I had to write in about Alex Hogg's assertion that Israel's Arab citizens are confined to 8 per cent of the surface area because the other 92 peer cent is reserved by a veil of corporate ownership for Jews only (letters, 23 July).

The fact is that Arabs, who form about 20 per cent of Israel's population are confined to about 3 per cent of the surface area because about 5 per cent of the land is uninhabitable, especially as Arabs tend not to get the grants to "make the desert green again".

Yes, Arabs can apply to Israel's Supreme Court if they want to live on otherwise Arabrein land.

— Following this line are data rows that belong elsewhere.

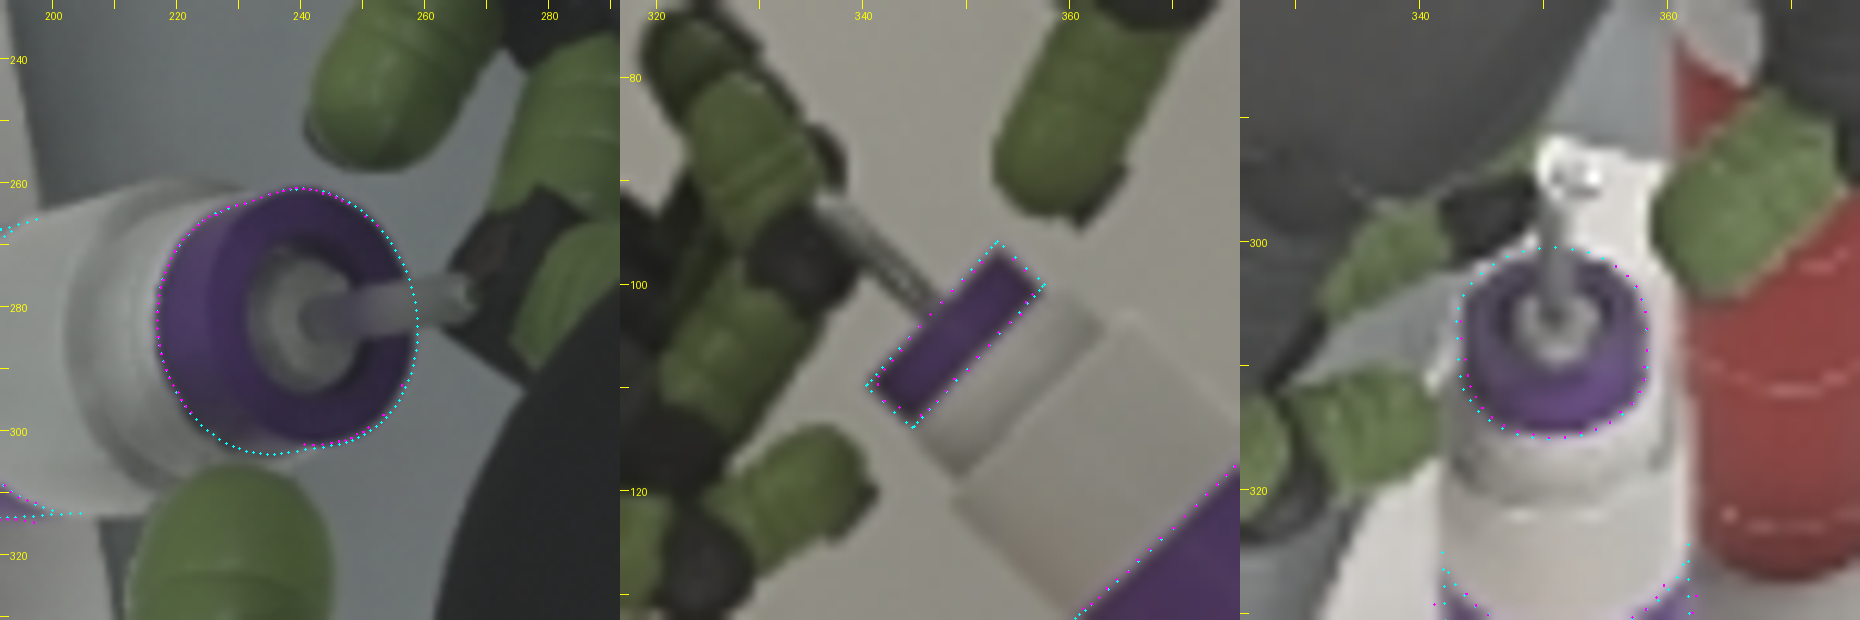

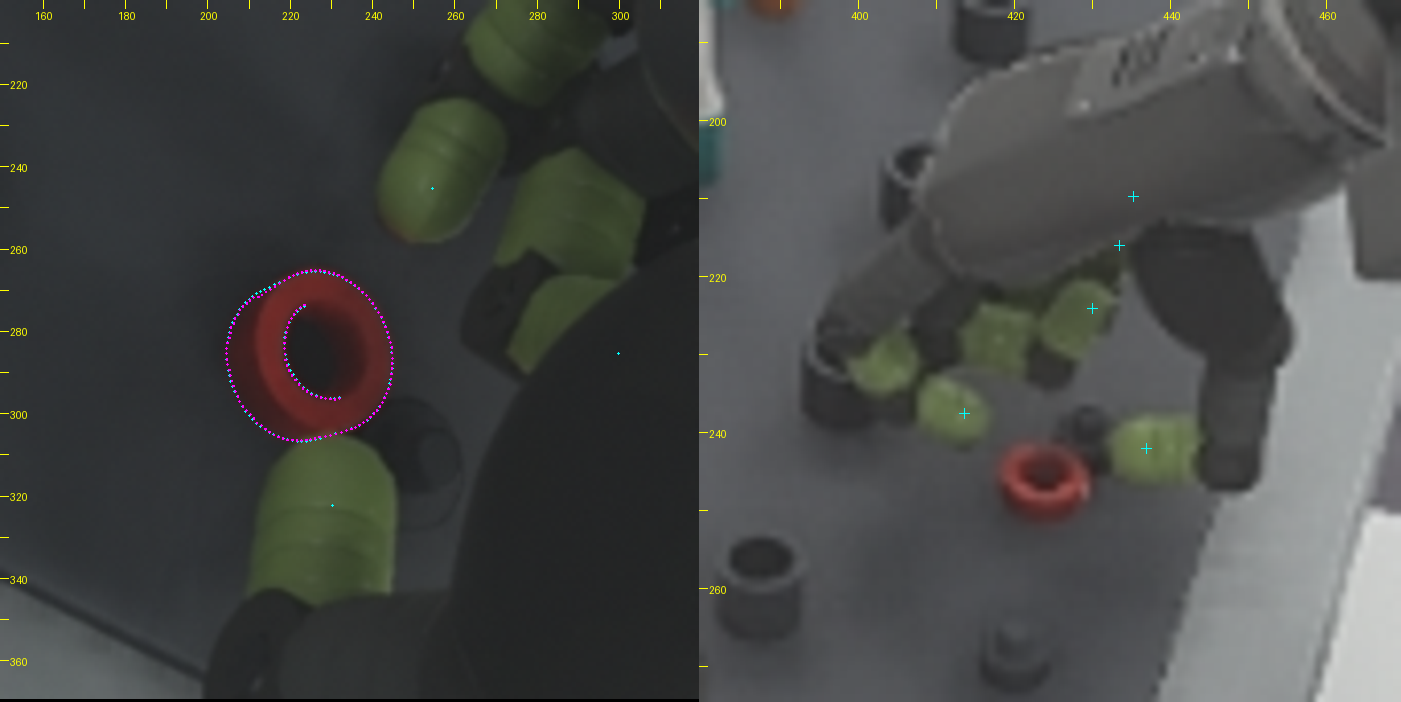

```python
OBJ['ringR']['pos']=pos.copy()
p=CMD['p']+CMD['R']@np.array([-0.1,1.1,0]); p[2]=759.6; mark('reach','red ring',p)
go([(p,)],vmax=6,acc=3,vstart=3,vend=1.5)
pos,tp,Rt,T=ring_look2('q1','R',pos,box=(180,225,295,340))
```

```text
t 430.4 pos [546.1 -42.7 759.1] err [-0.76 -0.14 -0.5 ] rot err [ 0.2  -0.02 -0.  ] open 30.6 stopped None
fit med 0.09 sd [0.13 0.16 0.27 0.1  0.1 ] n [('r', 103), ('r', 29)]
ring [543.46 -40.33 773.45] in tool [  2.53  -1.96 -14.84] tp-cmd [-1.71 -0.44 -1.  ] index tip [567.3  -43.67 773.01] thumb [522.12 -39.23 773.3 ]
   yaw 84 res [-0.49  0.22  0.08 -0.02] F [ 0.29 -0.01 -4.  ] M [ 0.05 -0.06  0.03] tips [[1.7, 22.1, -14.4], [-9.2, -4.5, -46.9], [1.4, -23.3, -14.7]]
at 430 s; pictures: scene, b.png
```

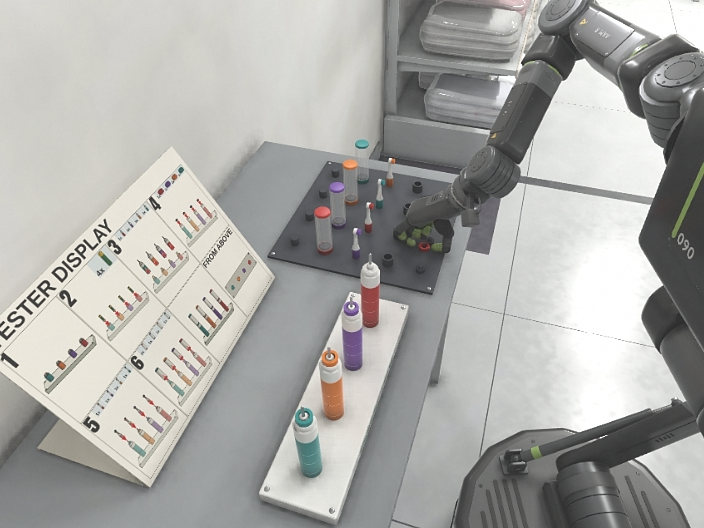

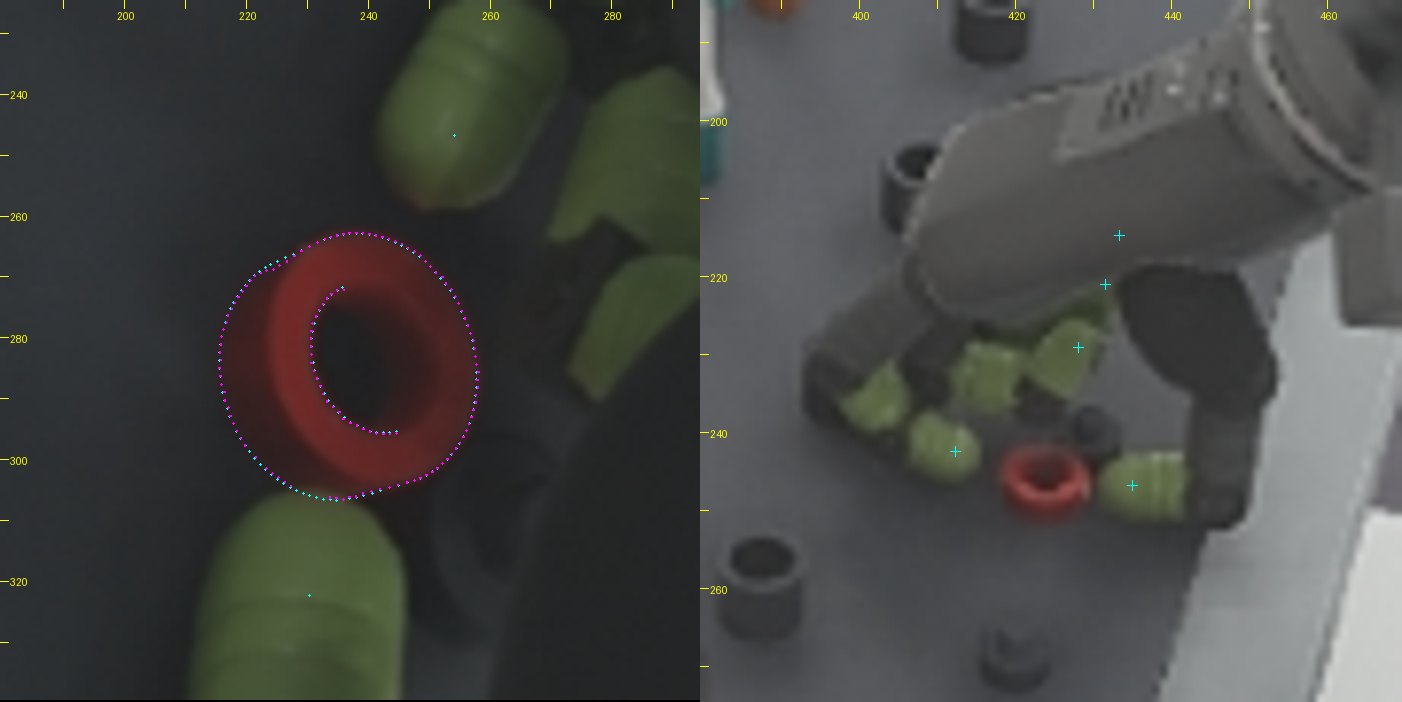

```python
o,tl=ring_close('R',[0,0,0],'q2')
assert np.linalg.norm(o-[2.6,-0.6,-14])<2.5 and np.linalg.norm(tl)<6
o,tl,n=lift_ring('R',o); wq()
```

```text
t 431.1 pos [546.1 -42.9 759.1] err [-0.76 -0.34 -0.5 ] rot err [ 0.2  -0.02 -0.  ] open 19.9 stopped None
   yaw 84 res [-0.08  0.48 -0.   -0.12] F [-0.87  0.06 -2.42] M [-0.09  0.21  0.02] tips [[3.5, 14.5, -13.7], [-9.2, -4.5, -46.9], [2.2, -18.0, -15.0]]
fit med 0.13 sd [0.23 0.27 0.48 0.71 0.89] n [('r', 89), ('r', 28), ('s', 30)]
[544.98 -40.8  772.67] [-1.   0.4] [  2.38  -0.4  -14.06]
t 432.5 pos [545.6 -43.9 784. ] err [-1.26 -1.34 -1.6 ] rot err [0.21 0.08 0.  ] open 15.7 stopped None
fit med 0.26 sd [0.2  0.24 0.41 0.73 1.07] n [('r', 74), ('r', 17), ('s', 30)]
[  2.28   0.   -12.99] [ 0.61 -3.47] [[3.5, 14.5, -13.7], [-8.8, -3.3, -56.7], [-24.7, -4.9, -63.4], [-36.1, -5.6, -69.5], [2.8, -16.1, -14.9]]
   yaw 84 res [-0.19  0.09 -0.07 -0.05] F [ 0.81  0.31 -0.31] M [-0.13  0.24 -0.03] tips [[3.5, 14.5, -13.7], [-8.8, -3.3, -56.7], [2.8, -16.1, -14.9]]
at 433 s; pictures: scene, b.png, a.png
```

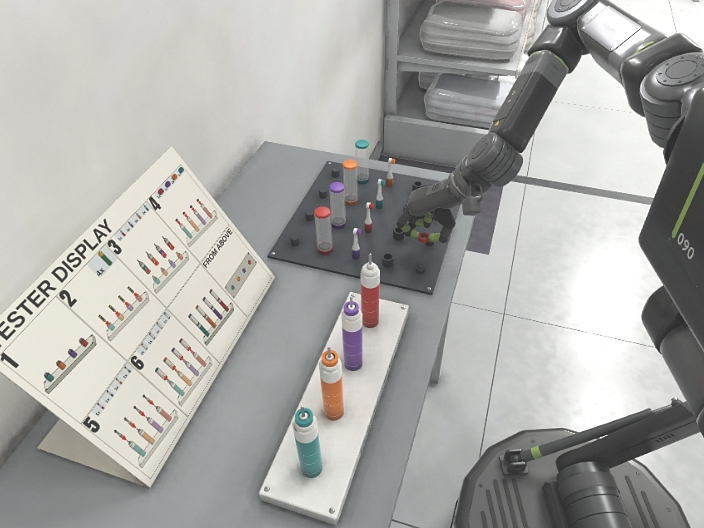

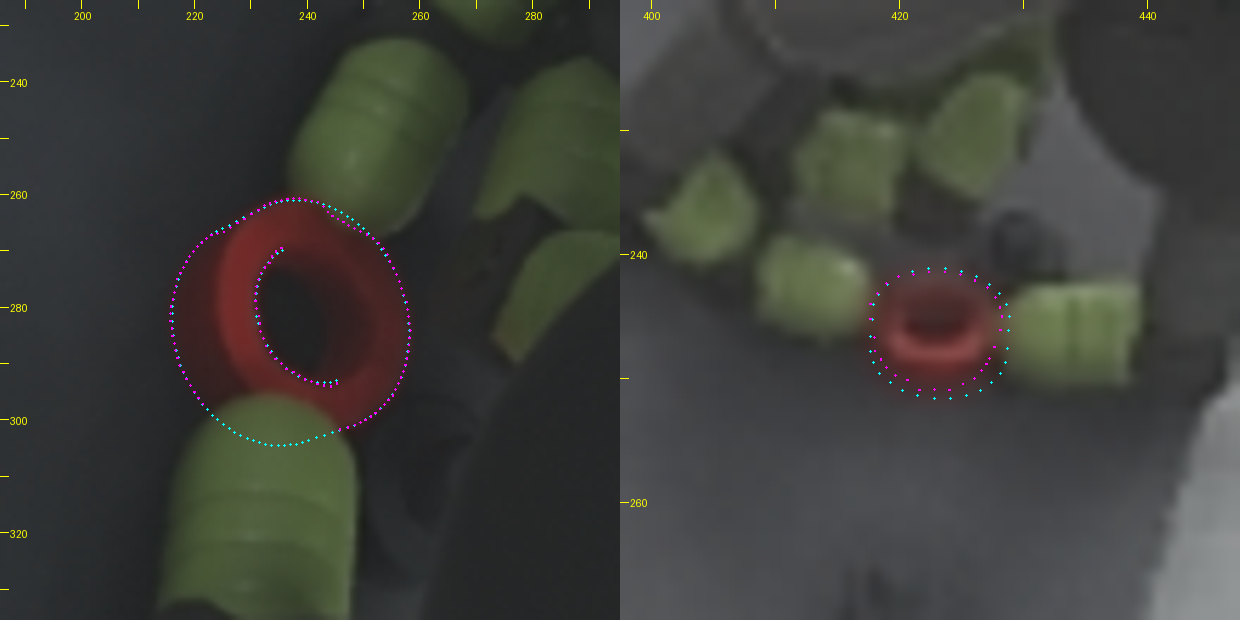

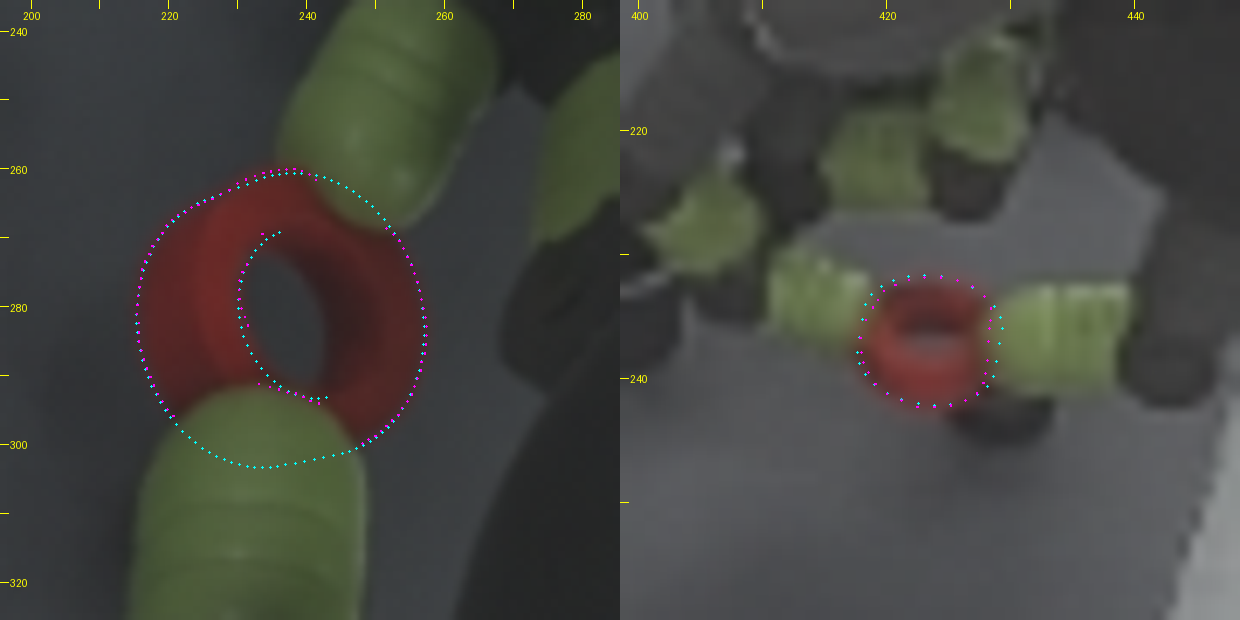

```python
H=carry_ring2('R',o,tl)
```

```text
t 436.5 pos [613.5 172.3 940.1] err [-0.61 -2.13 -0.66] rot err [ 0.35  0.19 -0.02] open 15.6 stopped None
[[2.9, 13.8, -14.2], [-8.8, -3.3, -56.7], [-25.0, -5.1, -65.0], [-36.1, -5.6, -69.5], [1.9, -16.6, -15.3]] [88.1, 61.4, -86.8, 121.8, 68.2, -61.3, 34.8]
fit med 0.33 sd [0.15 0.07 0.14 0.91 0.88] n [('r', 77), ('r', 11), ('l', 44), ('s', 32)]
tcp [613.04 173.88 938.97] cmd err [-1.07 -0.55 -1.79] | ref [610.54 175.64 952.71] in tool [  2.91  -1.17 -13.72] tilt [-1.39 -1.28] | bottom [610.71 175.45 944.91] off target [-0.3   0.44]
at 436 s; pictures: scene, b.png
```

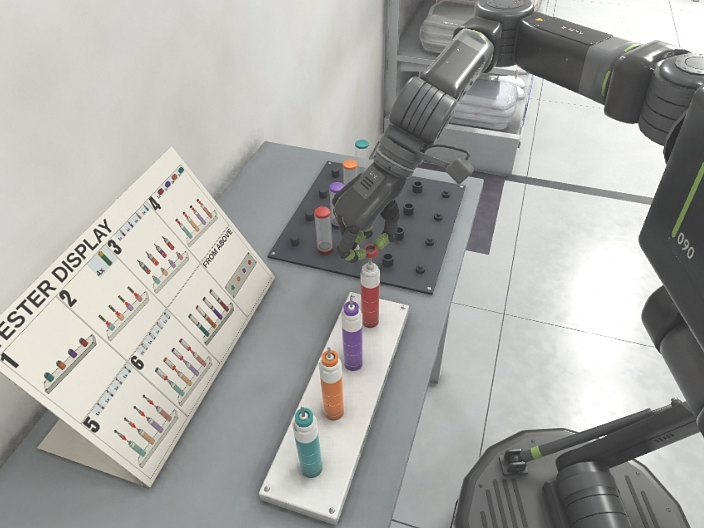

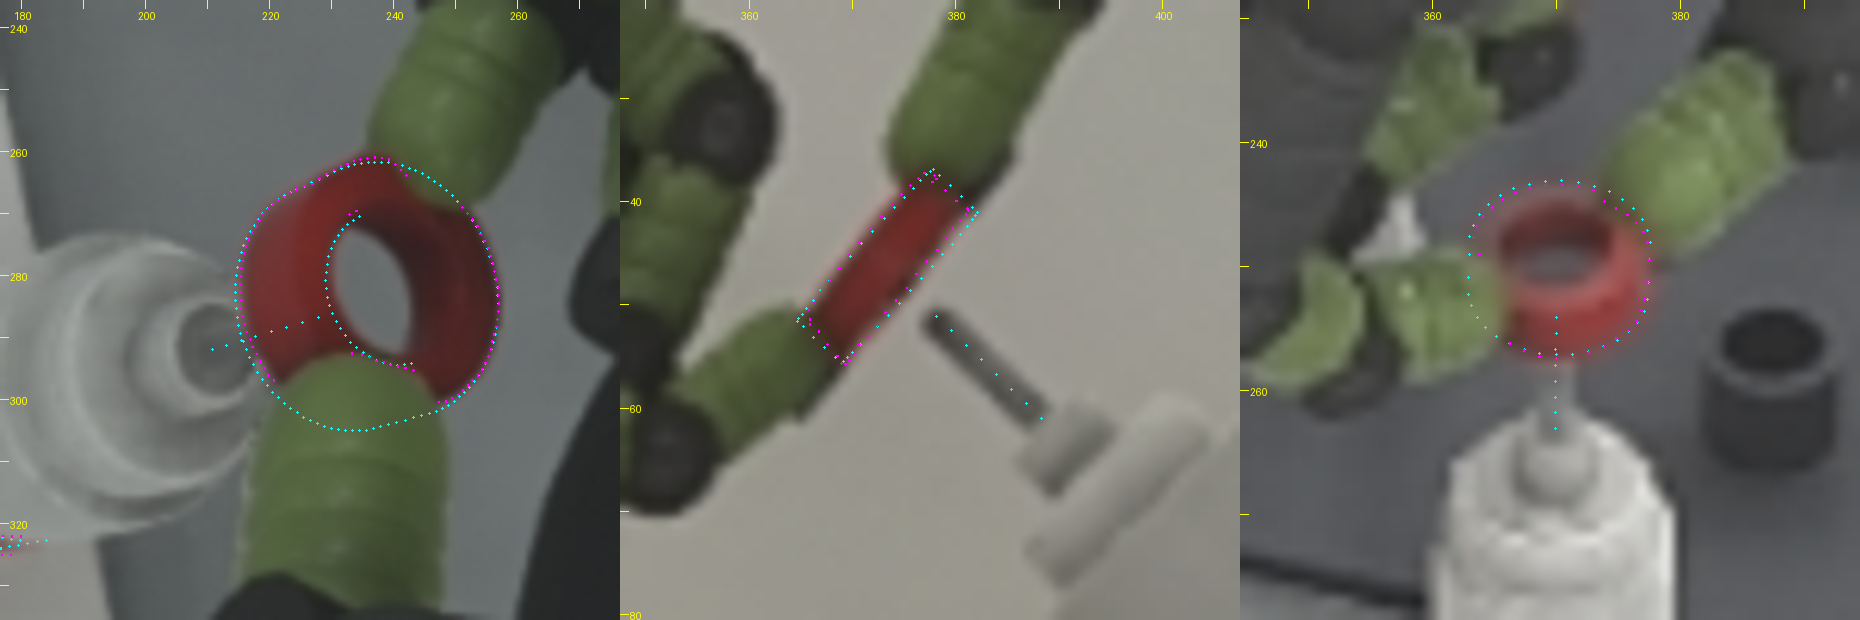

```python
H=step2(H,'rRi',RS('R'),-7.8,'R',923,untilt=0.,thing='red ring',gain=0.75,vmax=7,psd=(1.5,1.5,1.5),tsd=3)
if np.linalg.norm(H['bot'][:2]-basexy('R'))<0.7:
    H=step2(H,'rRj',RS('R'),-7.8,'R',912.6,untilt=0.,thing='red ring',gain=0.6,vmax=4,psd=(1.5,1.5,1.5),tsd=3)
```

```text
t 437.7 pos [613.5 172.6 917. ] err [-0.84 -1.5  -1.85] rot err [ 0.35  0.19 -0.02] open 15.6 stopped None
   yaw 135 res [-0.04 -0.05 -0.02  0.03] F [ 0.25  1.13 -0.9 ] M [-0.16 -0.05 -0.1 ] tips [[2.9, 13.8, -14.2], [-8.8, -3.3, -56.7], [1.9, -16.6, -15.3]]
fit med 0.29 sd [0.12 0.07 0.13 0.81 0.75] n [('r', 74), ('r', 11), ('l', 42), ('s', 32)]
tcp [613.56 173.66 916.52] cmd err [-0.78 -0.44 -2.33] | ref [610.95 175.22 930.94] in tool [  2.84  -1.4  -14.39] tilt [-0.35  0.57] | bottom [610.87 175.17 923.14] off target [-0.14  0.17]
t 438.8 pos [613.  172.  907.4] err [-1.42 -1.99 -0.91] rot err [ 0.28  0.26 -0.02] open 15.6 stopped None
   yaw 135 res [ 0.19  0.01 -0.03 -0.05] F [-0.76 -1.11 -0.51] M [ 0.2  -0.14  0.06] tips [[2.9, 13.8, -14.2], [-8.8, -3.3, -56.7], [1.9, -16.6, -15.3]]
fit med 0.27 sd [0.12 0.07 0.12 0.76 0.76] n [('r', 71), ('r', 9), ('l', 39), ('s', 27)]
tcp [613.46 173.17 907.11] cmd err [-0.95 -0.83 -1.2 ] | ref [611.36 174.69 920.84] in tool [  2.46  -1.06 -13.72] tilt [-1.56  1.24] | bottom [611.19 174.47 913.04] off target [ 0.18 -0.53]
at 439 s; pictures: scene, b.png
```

But imagine the outcry if the only way British Jews were allowed to live in London was if they applied to the courts while the racially or ethno-religiously acceptable simply had to meet the rent or purchase price?

Mark Elf

Dagenham, Essex

Briefly...

It's still bigotry

Adrian West objects to Lillian Ladele being labelled "homophobic", because her homophobia is based on "sincerely held" religious beliefs (letters, 22 July). It is precisely this privilege of religious belief that is problematic. Beliefs are usually "sincerely held" whether they are religious or not, and bigotry should be no more respectable when it is motivated by religious rather than secular beliefs.

Peter McKenna

Liverpool

Prison is no answer

It is ironic that the taxpayer will have a bill for the incarceration of the Darwins (reports, 24 July) which will be at least as great as their ill-gotten gains. Realistically, this wretched couple present no threat to society and yet our judiciary consider that prison is the appropriate place for them rather than, for example, a hefty community service order. And we wonder why our prisons are overcrowded. It is a shame that Johann Hari (Comment, 24 July) was not sitting in judgement on them. His sentencing would have been far better thought out.

David Bracey

Chesham Bois, Buckinghamshire

Wrong spot

I enjoyed Jonathan Gibbs' "All the World's a Crime Scene" (22 July) and was pleased to see that Scandinavian writers made the cut. But he got one location wrong: Kerstin Ekman is one of Sweden's leading writers, and not only in the crime genre, so it is a shame to see her placed on your map somewhere in the middle of northern Finland. Her gripping novel Blackwater is set in Sweden, closer to the Norwegian border.

Sarah Death

Meopham, Kent

When Balls was told

In the Ed Balls interview ("SATs? It's gas prices that could wreck Brown's autumn, warns his great ally", 23 July), he claims that the first he and his department heard of the ETS SATs marking fiasco was at the beginning of July. Markers and supervisors were banging their collective heads against walls in May, and made certain the powers-that-be knew about their frustrations. I should know, my mother was a marker and, among the people she wrote to about the chaos before the end of May, was the Rt Hon Ed Balls MP.

Jon Ericsson

Doncaster, South Yorkshire

Walk on the mild side

Julie Ives (letters, 21 July) raises fears that the authorities would stop our bus passes if they knew of all the over-age sex that went on. It could be no bad thing. It would cut down the activities of the over-active, ageing lotharios if they had to walk to their assignations.

Madge Alston

Ipswich

Periodic slackness

Martin Mottram (letters, 22 July) has indicated his displeasure at some of your columnists' minimal use of punctuation, but you bring in another issue with the use of a US English term "Period" in the headline. Please desist. Full stop.